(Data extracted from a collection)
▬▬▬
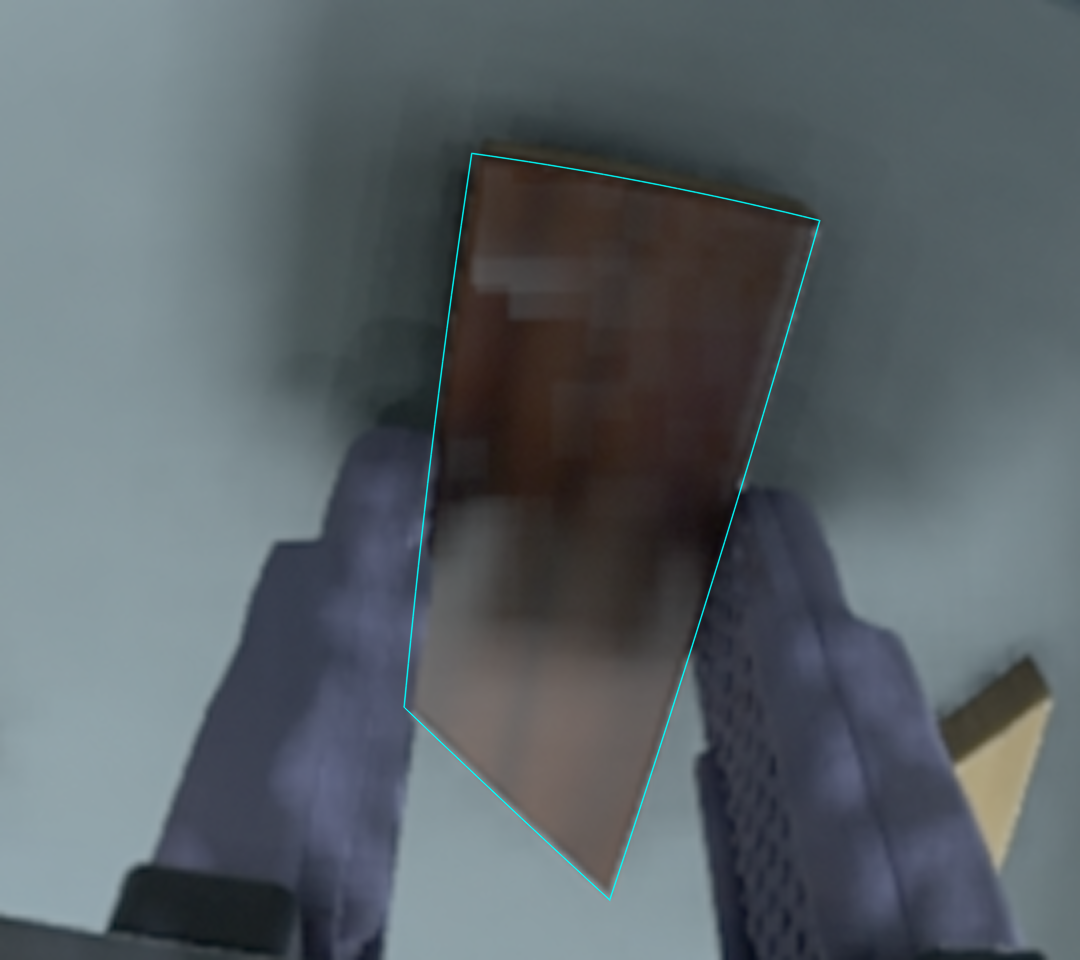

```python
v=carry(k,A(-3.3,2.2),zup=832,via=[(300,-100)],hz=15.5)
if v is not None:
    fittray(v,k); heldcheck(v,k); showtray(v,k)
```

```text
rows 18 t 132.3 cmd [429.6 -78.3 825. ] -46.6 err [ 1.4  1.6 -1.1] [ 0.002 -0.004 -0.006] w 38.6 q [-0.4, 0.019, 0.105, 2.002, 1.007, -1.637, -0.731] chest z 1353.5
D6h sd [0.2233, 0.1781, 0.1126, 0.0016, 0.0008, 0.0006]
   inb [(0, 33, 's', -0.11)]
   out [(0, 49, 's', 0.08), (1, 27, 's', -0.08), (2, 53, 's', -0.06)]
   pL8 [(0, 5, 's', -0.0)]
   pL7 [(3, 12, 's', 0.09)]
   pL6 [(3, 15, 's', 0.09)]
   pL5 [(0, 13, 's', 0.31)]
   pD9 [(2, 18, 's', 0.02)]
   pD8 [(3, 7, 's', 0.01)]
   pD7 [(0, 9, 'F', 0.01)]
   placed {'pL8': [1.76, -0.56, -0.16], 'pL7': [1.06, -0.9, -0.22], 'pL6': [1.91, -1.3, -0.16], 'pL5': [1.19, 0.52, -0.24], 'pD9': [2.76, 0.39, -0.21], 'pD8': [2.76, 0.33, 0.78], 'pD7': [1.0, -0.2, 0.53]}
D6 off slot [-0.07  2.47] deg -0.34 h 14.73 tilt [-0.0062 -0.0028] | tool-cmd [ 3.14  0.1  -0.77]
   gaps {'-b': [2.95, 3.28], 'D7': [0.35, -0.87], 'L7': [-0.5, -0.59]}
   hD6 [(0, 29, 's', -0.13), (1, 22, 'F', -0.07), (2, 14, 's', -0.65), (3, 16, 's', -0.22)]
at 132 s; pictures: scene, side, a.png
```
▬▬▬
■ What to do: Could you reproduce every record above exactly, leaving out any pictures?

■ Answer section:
```python
v=carry(k,A(-3.3,2.2),zup=832,via=[(300,-100)],hz=15.5)
if v is not None:
    fittray(v,k); heldcheck(v,k); showtray(v,k)
```

```text
rows 18 t 132.3 cmd [429.6 -78.3 825. ] -46.6 err [ 1.4  1.6 -1.1] [ 0.002 -0.004 -0.006] w 38.6 q [-0.4, 0.019, 0.105, 2.002, 1.007, -1.637, -0.731] chest z 1353.5
D6h sd [0.2233, 0.1781, 0.1126, 0.0016, 0.0008, 0.0006]
   inb [(0, 33, 's', -0.11)]
   out [(0, 49, 's', 0.08), (1, 27, 's', -0.08), (2, 53, 's', -0.06)]
   pL8 [(0, 5, 's', -0.0)]
   pL7 [(3, 12, 's', 0.09)]
   pL6 [(3, 15, 's', 0.09)]
   pL5 [(0, 13, 's', 0.31)]
   pD9 [(2, 18, 's', 0.02)]
   pD8 [(3, 7, 's', 0.01)]
   pD7 [(0, 9, 'F', 0.01)]
   placed {'pL8': [1.76, -0.56, -0.16], 'pL7': [1.06, -0.9, -0.22], 'pL6': [1.91, -1.3, -0.16], 'pL5': [1.19, 0.52, -0.24], 'pD9': [2.76, 0.39, -0.21], 'pD8': [2.76, 0.33, 0.78], 'pD7': [1.0, -0.2, 0.53]}
D6 off slot [-0.07  2.47] deg -0.34 h 14.73 tilt [-0.0062 -0.0028] | tool-cmd [ 3.14  0.1  -0.77]
   gaps {'-b': [2.95, 3.28], 'D7': [0.35, -0.87], 'L7': [-0.5, -0.59]}
   hD6 [(0, 29, 's', -0.13), (1, 22, 'F', -0.07), (2, 14, 's', -0.65), (3, 16, 's', -0.22)]
at 132 s; pictures: scene, side, a.png
```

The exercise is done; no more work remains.